Mon, August 11, 4:00 to 5:30pm, East Tower, Hyatt Regency Chicago, Floor: Ballroom Level/Gold, Grand Ballroom B

Abstract

The construction of war memory is a dynamic and contested process, shaped by both individual recollections and shifting socio-political narratives. In mainland China, veterans of the War of Resistance Against Japanese Aggression have experienced dramatic fluctuations in historical recognition, from political marginalization in the mid-20th century to renewed national acknowledgment in recent decades. This study examines how these veterans, particularly those interviewed over the past decade, navigate the evolving memory landscape and reconstruct their wartime narratives in response to changing social agendas. By utilizing oral history interviews, discourse analysis, and memory studies frameworks, this research identifies a dual process of memory transformation. On one hand, veterans exhibit memory fuzzification, selectively avoiding or omitting politically sensitive aspects of their past, particularly those related to post-war affiliations and political stigma.

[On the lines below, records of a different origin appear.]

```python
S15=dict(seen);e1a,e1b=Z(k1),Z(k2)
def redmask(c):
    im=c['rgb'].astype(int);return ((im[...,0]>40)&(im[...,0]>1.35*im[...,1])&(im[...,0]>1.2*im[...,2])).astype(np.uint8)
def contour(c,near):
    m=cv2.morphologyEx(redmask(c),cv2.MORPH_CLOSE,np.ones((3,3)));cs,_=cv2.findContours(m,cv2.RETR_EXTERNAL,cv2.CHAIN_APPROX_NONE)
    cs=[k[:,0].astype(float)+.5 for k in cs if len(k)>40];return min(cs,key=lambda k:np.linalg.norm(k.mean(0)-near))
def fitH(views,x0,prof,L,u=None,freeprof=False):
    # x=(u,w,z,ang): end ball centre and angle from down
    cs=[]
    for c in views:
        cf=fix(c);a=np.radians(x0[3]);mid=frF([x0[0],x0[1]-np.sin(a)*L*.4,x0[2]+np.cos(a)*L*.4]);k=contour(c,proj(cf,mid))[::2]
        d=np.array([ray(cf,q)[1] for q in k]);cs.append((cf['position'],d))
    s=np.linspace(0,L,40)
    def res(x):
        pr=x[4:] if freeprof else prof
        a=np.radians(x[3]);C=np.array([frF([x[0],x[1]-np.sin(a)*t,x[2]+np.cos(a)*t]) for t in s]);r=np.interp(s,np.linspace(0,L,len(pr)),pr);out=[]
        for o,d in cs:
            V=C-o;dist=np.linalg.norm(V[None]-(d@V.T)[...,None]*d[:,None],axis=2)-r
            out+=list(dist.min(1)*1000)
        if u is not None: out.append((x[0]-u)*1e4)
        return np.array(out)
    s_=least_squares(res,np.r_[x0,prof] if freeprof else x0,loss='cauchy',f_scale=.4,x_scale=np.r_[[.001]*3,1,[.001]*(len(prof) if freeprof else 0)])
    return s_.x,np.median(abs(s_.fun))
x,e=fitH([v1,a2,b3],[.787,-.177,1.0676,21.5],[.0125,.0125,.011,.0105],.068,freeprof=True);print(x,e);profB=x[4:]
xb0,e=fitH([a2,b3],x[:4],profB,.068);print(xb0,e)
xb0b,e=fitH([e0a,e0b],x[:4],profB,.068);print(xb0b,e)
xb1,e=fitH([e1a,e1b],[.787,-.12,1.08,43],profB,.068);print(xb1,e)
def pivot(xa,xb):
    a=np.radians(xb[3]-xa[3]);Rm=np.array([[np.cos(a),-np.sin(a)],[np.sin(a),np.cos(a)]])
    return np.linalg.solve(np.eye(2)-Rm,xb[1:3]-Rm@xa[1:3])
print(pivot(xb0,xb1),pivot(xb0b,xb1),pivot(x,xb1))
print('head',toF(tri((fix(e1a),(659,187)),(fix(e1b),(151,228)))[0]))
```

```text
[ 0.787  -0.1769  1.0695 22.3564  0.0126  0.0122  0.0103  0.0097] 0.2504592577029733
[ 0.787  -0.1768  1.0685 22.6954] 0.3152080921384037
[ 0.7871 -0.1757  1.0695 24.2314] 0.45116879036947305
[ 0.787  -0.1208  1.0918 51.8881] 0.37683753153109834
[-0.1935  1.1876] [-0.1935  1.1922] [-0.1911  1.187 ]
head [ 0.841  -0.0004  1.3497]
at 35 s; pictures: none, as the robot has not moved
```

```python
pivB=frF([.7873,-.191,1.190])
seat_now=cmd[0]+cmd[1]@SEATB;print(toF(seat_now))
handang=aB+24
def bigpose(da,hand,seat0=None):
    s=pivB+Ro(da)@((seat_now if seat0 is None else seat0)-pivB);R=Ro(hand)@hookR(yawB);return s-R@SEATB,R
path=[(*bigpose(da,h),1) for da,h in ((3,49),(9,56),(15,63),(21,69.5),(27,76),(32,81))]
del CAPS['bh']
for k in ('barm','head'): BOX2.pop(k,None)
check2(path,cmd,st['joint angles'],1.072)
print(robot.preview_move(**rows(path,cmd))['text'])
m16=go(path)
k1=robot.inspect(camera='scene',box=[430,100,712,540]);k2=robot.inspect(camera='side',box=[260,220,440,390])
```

This aligns with theories of trauma avoidance and mnemonic displacement, reflecting decades of historical exclusion and repression. On the other hand, veterans demonstrate memory reconfiguration, actively emphasizing their wartime contributions and integrating themselves into contemporary nationalist discourse. This process illustrates how memory is not merely retrieved but strategically reconstructed, shaped by both personal agency and broader socio-political conditions. By situating veterans’ narratives within China’s evolving war memory framework, this study challenges top-down models of memory formation, highlighting the agency of marginalized historical actors in shaping their own recollections.